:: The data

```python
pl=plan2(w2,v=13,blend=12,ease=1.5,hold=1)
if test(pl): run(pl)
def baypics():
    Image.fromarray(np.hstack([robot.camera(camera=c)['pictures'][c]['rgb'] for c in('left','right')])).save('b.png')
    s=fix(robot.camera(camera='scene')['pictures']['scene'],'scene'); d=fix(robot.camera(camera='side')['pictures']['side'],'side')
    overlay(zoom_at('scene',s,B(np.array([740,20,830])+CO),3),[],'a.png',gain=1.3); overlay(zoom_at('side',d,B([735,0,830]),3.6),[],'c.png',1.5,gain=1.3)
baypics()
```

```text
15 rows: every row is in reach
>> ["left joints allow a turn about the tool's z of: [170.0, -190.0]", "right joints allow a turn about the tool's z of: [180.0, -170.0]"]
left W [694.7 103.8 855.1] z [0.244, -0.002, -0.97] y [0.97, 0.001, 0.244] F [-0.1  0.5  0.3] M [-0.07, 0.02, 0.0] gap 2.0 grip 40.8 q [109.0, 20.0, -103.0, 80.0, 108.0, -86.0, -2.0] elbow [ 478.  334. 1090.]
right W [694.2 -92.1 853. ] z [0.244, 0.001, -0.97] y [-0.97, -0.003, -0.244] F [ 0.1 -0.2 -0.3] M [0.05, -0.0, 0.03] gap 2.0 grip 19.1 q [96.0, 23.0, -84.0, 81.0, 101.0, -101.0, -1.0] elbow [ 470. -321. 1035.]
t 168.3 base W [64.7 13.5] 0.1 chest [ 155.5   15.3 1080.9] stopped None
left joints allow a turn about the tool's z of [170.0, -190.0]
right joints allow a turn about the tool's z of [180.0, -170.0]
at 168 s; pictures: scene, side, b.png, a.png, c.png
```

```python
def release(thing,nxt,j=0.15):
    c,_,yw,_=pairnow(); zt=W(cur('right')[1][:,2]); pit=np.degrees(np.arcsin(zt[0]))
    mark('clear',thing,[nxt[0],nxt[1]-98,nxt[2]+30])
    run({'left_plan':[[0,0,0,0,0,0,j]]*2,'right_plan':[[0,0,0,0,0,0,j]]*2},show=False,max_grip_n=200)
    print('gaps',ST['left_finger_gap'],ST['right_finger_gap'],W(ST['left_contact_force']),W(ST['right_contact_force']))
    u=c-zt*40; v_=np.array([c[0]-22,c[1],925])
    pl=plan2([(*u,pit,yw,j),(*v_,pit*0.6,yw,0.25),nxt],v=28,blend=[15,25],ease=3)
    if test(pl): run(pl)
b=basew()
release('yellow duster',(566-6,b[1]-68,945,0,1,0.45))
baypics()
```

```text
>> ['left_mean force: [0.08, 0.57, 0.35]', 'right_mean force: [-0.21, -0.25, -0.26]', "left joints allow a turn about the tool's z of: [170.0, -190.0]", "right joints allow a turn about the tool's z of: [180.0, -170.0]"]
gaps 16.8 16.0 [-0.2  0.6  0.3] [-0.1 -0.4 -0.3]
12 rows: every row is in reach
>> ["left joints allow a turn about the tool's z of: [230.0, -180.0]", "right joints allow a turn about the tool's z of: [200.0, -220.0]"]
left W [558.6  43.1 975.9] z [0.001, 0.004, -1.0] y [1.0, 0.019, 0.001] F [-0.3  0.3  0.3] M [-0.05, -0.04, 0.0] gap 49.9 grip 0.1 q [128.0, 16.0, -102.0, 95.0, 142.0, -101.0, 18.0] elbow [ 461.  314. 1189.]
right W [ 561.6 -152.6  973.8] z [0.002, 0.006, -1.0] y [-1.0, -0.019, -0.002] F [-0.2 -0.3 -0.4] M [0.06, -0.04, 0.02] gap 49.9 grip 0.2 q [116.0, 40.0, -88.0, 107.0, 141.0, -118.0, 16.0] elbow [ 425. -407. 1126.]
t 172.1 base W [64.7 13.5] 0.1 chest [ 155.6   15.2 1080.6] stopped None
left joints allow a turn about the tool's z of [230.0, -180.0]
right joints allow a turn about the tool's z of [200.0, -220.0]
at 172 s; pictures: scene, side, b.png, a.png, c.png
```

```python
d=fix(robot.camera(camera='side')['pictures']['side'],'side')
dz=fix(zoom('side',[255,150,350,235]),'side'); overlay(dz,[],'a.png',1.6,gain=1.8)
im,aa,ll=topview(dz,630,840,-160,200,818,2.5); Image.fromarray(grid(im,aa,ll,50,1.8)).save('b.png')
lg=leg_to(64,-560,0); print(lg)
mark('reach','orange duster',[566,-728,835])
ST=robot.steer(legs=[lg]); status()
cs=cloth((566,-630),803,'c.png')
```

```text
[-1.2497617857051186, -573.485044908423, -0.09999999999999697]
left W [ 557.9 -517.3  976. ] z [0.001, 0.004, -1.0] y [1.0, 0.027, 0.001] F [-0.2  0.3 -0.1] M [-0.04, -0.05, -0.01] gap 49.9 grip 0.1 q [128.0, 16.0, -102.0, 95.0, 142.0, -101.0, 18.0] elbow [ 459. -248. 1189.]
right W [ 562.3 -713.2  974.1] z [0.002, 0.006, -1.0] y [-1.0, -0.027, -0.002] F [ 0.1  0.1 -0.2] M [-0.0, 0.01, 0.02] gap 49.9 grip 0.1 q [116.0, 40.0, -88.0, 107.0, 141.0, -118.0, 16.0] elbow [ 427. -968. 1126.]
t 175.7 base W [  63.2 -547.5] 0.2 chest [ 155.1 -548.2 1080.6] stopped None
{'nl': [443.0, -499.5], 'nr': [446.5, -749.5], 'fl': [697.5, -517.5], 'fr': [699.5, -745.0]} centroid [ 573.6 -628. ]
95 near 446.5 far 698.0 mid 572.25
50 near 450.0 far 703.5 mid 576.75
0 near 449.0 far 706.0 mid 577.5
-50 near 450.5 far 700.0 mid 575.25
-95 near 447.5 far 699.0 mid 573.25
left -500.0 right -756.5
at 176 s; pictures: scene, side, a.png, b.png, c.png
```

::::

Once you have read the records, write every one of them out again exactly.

```python
pl=plan2(w2,v=13,blend=12,ease=1.5,hold=1)
if test(pl): run(pl)
def baypics():
    Image.fromarray(np.hstack([robot.camera(camera=c)['pictures'][c]['rgb'] for c in('left','right')])).save('b.png')
    s=fix(robot.camera(camera='scene')['pictures']['scene'],'scene'); d=fix(robot.camera(camera='side')['pictures']['side'],'side')
    overlay(zoom_at('scene',s,B(np.array([740,20,830])+CO),3),[],'a.png',gain=1.3); overlay(zoom_at('side',d,B([735,0,830]),3.6),[],'c.png',1.5,gain=1.3)
baypics()
```

```text
15 rows: every row is in reach
>> ["left joints allow a turn about the tool's z of: [170.0, -190.0]", "right joints allow a turn about the tool's z of: [180.0, -170.0]"]
left W [694.7 103.8 855.1] z [0.244, -0.002, -0.97] y [0.97, 0.001, 0.244] F [-0.1  0.5  0.3] M [-0.07, 0.02, 0.0] gap 2.0 grip 40.8 q [109.0, 20.0, -103.0, 80.0, 108.0, -86.0, -2.0] elbow [ 478.  334. 1090.]
right W [694.2 -92.1 853. ] z [0.244, 0.001, -0.97] y [-0.97, -0.003, -0.244] F [ 0.1 -0.2 -0.3] M [0.05, -0.0, 0.03] gap 2.0 grip 19.1 q [96.0, 23.0, -84.0, 81.0, 101.0, -101.0, -1.0] elbow [ 470. -321. 1035.]
t 168.3 base W [64.7 13.5] 0.1 chest [ 155.5   15.3 1080.9] stopped None
left joints allow a turn about the tool's z of [170.0, -190.0]
right joints allow a turn about the tool's z of [180.0, -170.0]
at 168 s; pictures: scene, side, b.png, a.png, c.png
```

```python
def release(thing,nxt,j=0.15):
    c,_,yw,_=pairnow(); zt=W(cur('right')[1][:,2]); pit=np.degrees(np.arcsin(zt[0]))
    mark('clear',thing,[nxt[0],nxt[1]-98,nxt[2]+30])
    run({'left_plan':[[0,0,0,0,0,0,j]]*2,'right_plan':[[0,0,0,0,0,0,j]]*2},show=False,max_grip_n=200)
    print('gaps',ST['left_finger_gap'],ST['right_finger_gap'],W(ST['left_contact_force']),W(ST['right_contact_force']))
    u=c-zt*40; v_=np.array([c[0]-22,c[1],925])
    pl=plan2([(*u,pit,yw,j),(*v_,pit*0.6,yw,0.25),nxt],v=28,blend=[15,25],ease=3)
    if test(pl): run(pl)
b=basew()
release('yellow duster',(566-6,b[1]-68,945,0,1,0.45))
baypics()
```

```text
>> ['left_mean force: [0.08, 0.57, 0.35]', 'right_mean force: [-0.21, -0.25, -0.26]', "left joints allow a turn about the tool's z of: [170.0, -190.0]", "right joints allow a turn about the tool's z of: [180.0, -170.0]"]
gaps 16.8 16.0 [-0.2  0.6  0.3] [-0.1 -0.4 -0.3]
12 rows: every row is in reach
>> ["left joints allow a turn about the tool's z of: [230.0, -180.0]", "right joints allow a turn about the tool's z of: [200.0, -220.0]"]
left W [558.6  43.1 975.9] z [0.001, 0.004, -1.0] y [1.0, 0.019, 0.001] F [-0.3  0.3  0.3] M [-0.05, -0.04, 0.0] gap 49.9 grip 0.1 q [128.0, 16.0, -102.0, 95.0, 142.0, -101.0, 18.0] elbow [ 461.  314. 1189.]
right W [ 561.6 -152.6  973.8] z [0.002, 0.006, -1.0] y [-1.0, -0.019, -0.002] F [-0.2 -0.3 -0.4] M [0.06, -0.04, 0.02] gap 49.9 grip 0.2 q [116.0, 40.0, -88.0, 107.0, 141.0, -118.0, 16.0] elbow [ 425. -407. 1126.]
t 172.1 base W [64.7 13.5] 0.1 chest [ 155.6   15.2 1080.6] stopped None
left joints allow a turn about the tool's z of [230.0, -180.0]
right joints allow a turn about the tool's z of [200.0, -220.0]
at 172 s; pictures: scene, side, b.png, a.png, c.png
```

```python
d=fix(robot.camera(camera='side')['pictures']['side'],'side')
dz=fix(zoom('side',[255,150,350,235]),'side'); overlay(dz,[],'a.png',1.6,gain=1.8)
im,aa,ll=topview(dz,630,840,-160,200,818,2.5); Image.fromarray(grid(im,aa,ll,50,1.8)).save('b.png')
lg=leg_to(64,-560,0); print(lg)
mark('reach','orange duster',[566,-728,835])
ST=robot.steer(legs=[lg]); status()
cs=cloth((566,-630),803,'c.png')
```

```text
[-1.2497617857051186, -573.485044908423, -0.09999999999999697]
left W [ 557.9 -517.3  976. ] z [0.001, 0.004, -1.0] y [1.0, 0.027, 0.001] F [-0.2  0.3 -0.1] M [-0.04, -0.05, -0.01] gap 49.9 grip 0.1 q [128.0, 16.0, -102.0, 95.0, 142.0, -101.0, 18.0] elbow [ 459. -248. 1189.]
right W [ 562.3 -713.2  974.1] z [0.002, 0.006, -1.0] y [-1.0, -0.027, -0.002] F [ 0.1  0.1 -0.2] M [-0.0, 0.01, 0.02] gap 49.9 grip 0.1 q [116.0, 40.0, -88.0, 107.0, 141.0, -118.0, 16.0] elbow [ 427. -968. 1126.]
t 175.7 base W [  63.2 -547.5] 0.2 chest [ 155.1 -548.2 1080.6] stopped None
{'nl': [443.0, -499.5], 'nr': [446.5, -749.5], 'fl': [697.5, -517.5], 'fr': [699.5, -745.0]} centroid [ 573.6 -628. ]
95 near 446.5 far 698.0 mid 572.25
50 near 450.0 far 703.5 mid 576.75
0 near 449.0 far 706.0 mid 577.5
-50 near 450.5 far 700.0 mid 575.25
-95 near 447.5 far 699.0 mid 573.25
left -500.0 right -756.5
at 176 s; pictures: scene, side, a.png, b.png, c.png
```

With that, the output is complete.